What are we looking for in this position?

• Establish, maintain, and review management system policies, procedures, process maps and documentation, ensuring they are kept accurate and up to date.
• Maintain an effective audit schedule and perform internal audits to meet the requirements of all management systems, including facility, process based and study specific audits, and produce detailed reports outlining the findings.
• Assist and liaise with management in the investigation of near misses, complaints, accidents, incidents and information security breaches and notify all relevant internal and external interested parties.
• Manage all internal and external non-conformances and opportunities for improvements, ensuring robust root cause analysis is carried out, actions are followed up, implemented, and monitor effectiveness.
• Liaise with external certification bodies and external auditors and participate in external audits.
• Assist in the maintenance and improvements of the quality, occupational health and safety, environmental and information security management systems based on objectives and strategy set by the company.
• Maintain the standards/publications relating to the laboratory, legal compliance and aspects and impacts register, keeping them up to date with changes in quality, health and safety, environmental and information security legislation/requirements.
• Support with identification of risks and follow up on agreed mitigating measures ensuring these are documented within the risk registers and that appropriate risk assessments are performed and in place.
• Schedule, prepare for and attend compliance meetings, documenting outcomes and any actions raised.
• Support with management of contractors/suppliers and facility servicing and maintenance records to ensure compliance.
• Communicate effectively with sales, operations and other functions within the business to provide support for management and employees on matters relating to health, safety, environmental and information security.
• Participate in training and development to meet organisational standards/needs and support with the maintenance of a training management system for employees within the business.
• Ensure the principles of Good Laboratory Practice Regulations are complied with for designated studies and act as quality assurance personnel.
• Act in accordance with compliance and statutory obligations listed with legal compliance registers including GDPR and the Data Protection Act.
• Adhere to the company Management Systems and external certifications/accreditations maintained - including responsibilities outlined in the company policies and procedures.

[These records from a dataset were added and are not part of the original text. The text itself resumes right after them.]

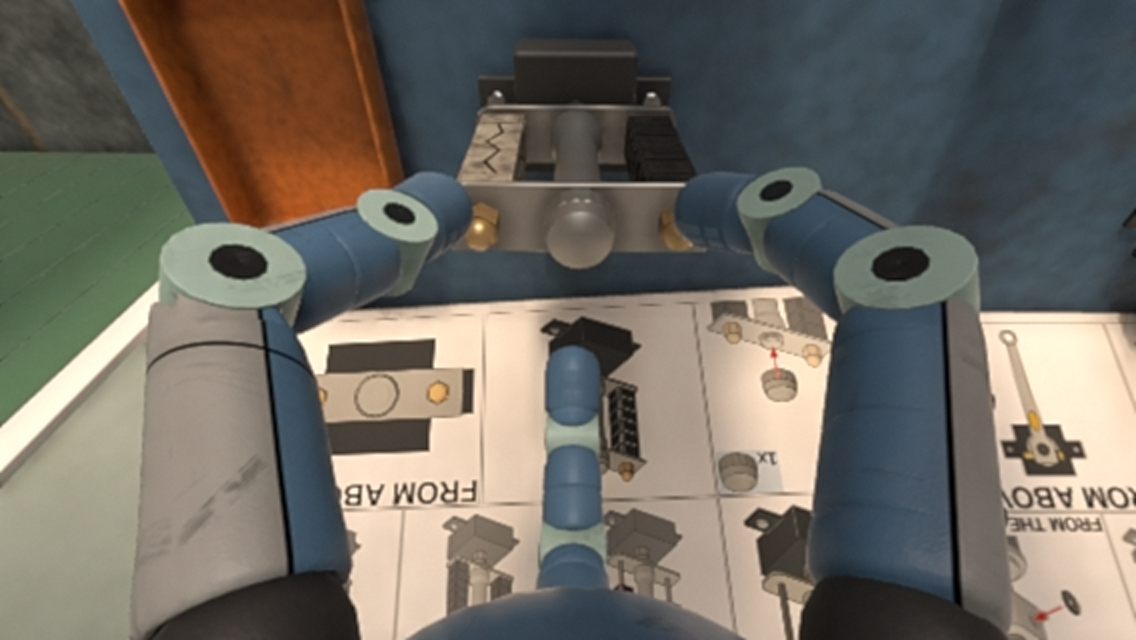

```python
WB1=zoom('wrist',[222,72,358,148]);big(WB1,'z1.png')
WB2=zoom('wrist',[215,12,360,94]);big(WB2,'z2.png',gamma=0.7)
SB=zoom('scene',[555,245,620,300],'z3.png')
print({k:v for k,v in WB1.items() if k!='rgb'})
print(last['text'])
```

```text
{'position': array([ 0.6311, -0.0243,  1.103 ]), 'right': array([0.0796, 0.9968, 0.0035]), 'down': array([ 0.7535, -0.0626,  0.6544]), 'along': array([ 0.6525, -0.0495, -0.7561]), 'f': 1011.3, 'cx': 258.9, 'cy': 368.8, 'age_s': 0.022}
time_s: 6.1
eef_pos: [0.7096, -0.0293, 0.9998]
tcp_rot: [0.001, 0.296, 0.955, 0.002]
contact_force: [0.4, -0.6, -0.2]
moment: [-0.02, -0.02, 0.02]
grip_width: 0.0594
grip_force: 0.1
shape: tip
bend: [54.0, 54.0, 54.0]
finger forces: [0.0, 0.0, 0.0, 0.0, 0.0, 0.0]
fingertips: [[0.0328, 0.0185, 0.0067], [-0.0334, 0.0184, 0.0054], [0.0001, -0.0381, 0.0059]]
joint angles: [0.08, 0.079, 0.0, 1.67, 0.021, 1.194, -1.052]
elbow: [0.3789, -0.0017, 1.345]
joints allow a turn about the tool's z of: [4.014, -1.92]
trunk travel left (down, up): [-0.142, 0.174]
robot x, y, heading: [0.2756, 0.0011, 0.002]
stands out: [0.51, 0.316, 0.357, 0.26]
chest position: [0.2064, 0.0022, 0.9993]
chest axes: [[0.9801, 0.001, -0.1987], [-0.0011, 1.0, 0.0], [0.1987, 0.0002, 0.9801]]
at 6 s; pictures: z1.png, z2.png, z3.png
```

What will we need you to have?

• Always represent our Core Values: Hungry, Humble, Smart.
• Ability to maintain a high level of attention to detail and a methodical approach.
• Excellent verbal and written communication skills.
• Excellent IT skills (Word, PowerPoint, Excel, Outlook, MS Planner).
• Ability to work in, and adapt to, a rapidly changing environment.
• Ability to work cooperatively with others to complete tasks and implement process improvement.
• Ability to prioritise and manage workload within a fast-paced environment.
• The ability to troubleshoot problems and develop solutions.
• Experience working in a GLP and UKAS accredited laboratory.
• Experience in the medical device industry.
• Experience completing internal audits and participating in external audits for GLP, ISO 17025, ISO 9001, ISO 14001, ISO 45001 and ISO 27001.

What will you get?

• 1 Year Fixed Term Contract.
• £40,000 to £50,000 per annum, depending on experience.
• Profit Sharing Bonus Scheme.
• Commitment to your Personal & Professional Development.
• Contributory Pension.
• Employee Discounts and Employee Assistance Platform.